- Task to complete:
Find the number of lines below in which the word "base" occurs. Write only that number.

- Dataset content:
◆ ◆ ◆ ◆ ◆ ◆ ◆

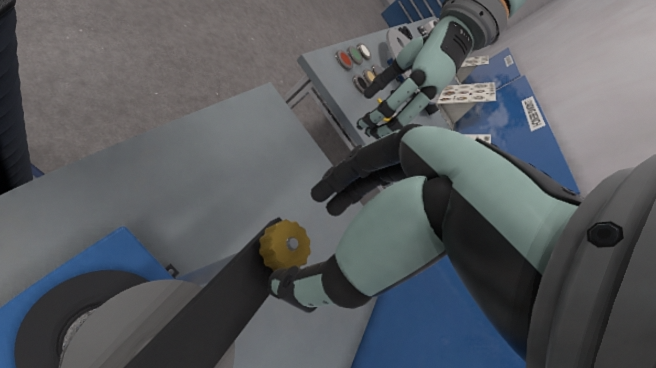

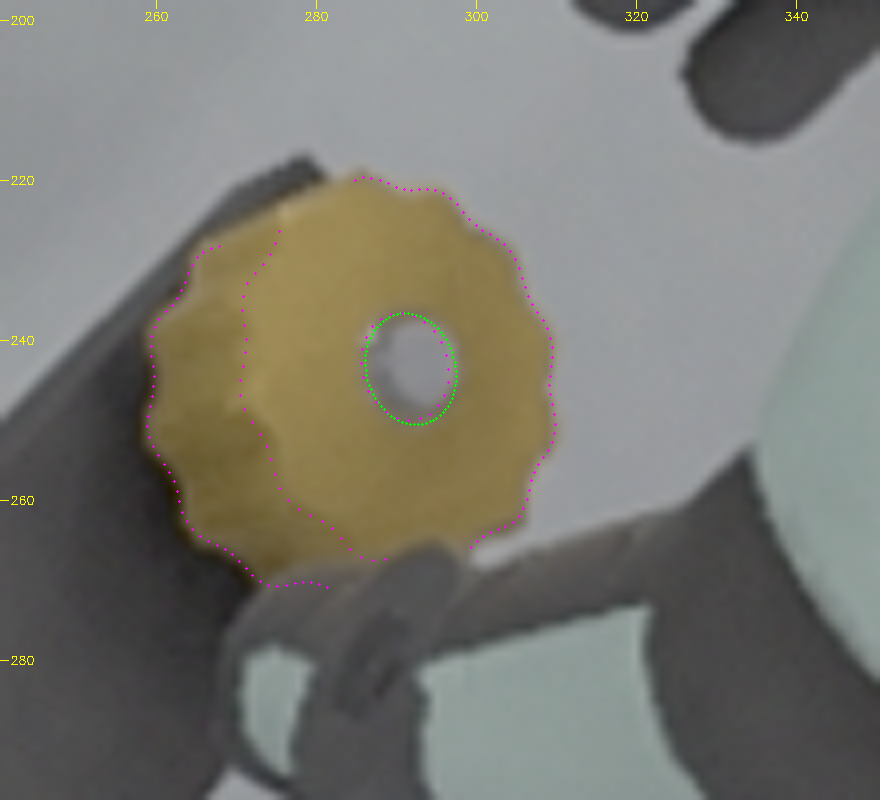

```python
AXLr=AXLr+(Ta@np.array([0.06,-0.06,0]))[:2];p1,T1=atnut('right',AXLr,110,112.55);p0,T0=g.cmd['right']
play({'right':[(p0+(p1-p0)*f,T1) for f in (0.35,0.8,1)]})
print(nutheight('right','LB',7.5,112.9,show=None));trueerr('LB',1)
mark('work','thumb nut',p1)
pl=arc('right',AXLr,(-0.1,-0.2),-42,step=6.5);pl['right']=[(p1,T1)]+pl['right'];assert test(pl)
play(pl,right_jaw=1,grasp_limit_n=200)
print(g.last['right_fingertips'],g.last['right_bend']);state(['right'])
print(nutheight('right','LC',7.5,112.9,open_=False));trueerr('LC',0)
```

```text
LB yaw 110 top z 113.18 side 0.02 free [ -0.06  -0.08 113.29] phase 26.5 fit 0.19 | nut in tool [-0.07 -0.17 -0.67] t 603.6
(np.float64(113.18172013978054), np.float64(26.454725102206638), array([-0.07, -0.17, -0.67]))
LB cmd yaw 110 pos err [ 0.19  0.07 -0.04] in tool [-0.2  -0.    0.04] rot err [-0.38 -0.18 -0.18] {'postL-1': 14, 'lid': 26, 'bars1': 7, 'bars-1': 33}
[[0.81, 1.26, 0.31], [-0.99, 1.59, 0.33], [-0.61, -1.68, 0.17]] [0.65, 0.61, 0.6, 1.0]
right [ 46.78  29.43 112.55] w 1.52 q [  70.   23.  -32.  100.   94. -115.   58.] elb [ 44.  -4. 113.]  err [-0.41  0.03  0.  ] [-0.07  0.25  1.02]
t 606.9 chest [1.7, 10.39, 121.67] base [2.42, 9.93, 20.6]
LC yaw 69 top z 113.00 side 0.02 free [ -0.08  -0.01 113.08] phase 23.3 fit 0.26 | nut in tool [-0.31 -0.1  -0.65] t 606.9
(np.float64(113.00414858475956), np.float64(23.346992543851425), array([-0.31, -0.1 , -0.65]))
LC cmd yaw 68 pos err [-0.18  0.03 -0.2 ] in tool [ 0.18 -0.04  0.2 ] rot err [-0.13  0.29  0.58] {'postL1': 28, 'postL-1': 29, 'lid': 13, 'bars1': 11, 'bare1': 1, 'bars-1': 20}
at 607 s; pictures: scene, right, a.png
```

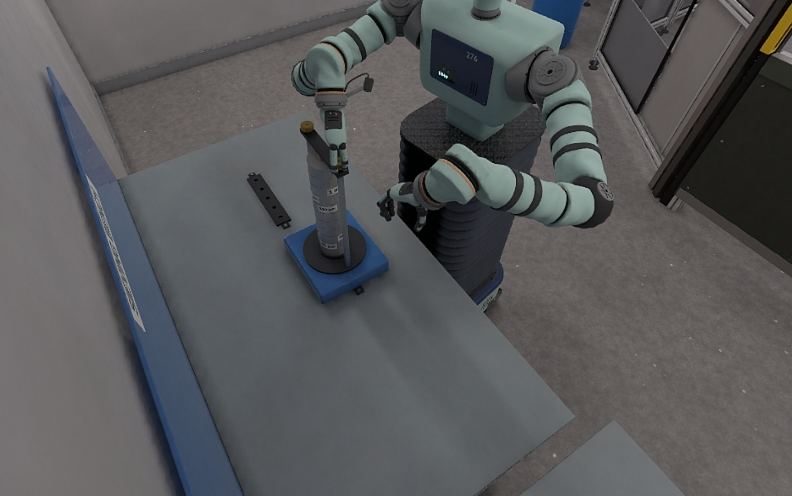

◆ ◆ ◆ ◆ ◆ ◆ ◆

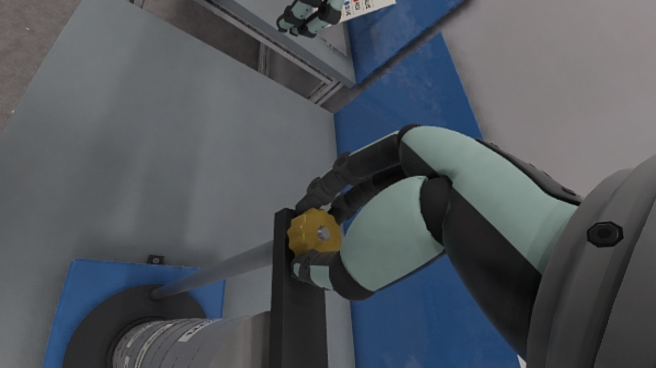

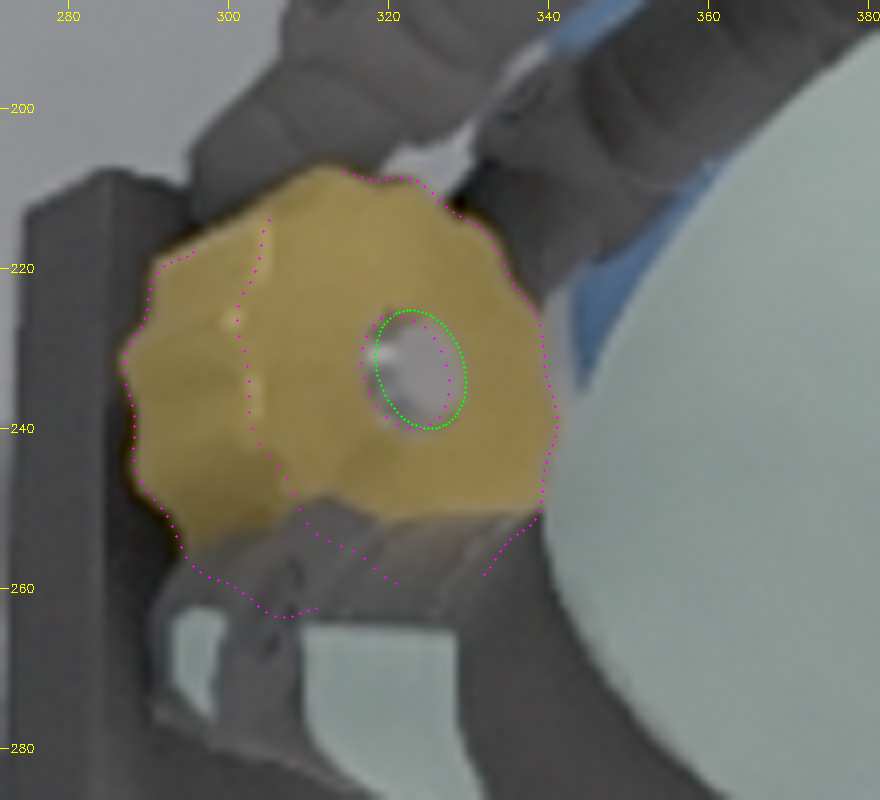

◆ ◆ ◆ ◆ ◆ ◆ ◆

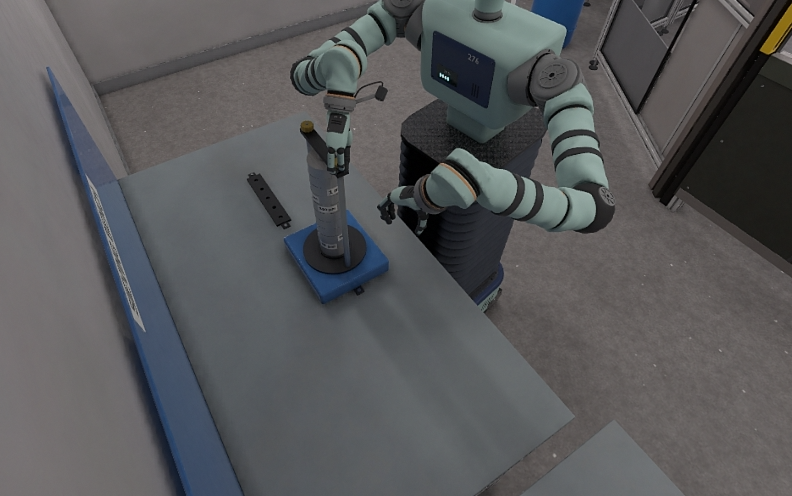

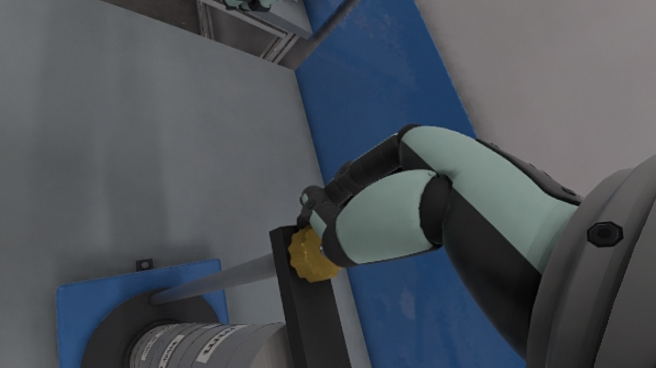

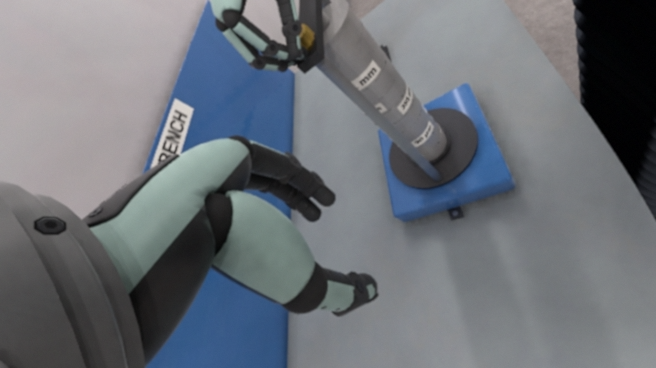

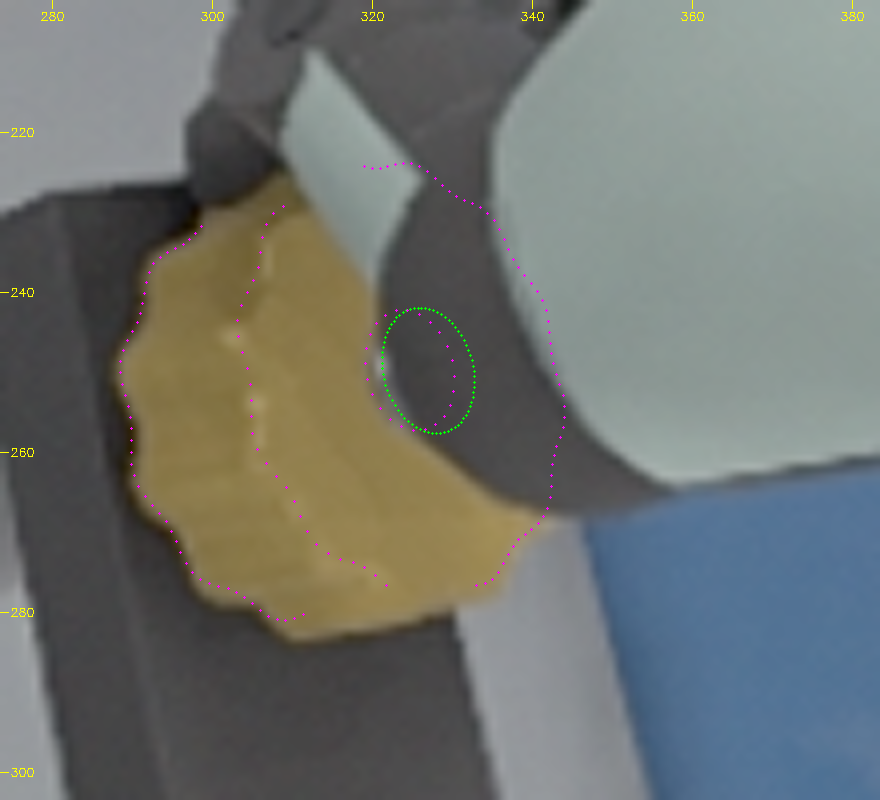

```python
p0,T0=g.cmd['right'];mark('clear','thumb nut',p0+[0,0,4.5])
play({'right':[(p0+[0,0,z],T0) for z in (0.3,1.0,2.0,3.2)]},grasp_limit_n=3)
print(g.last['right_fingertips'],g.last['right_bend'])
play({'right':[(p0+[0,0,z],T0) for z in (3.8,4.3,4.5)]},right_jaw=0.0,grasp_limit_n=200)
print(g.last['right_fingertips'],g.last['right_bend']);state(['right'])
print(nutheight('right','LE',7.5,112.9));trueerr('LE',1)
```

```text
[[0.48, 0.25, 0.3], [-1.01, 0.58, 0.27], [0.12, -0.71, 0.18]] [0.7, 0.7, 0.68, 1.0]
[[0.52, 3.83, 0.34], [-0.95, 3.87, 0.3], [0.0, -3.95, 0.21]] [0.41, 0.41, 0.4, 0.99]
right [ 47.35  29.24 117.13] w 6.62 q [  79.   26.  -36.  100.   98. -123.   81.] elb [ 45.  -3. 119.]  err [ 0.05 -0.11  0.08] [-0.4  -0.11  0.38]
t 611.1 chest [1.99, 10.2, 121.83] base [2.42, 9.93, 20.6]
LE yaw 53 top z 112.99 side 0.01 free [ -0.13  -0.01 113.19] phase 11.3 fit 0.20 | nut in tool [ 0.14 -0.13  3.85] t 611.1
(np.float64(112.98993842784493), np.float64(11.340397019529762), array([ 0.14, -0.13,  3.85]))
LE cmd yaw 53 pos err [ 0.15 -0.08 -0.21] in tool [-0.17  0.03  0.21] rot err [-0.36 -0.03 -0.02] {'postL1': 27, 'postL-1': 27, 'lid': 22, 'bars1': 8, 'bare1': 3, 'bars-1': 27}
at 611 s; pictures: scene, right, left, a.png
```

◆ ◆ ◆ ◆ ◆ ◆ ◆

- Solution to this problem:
2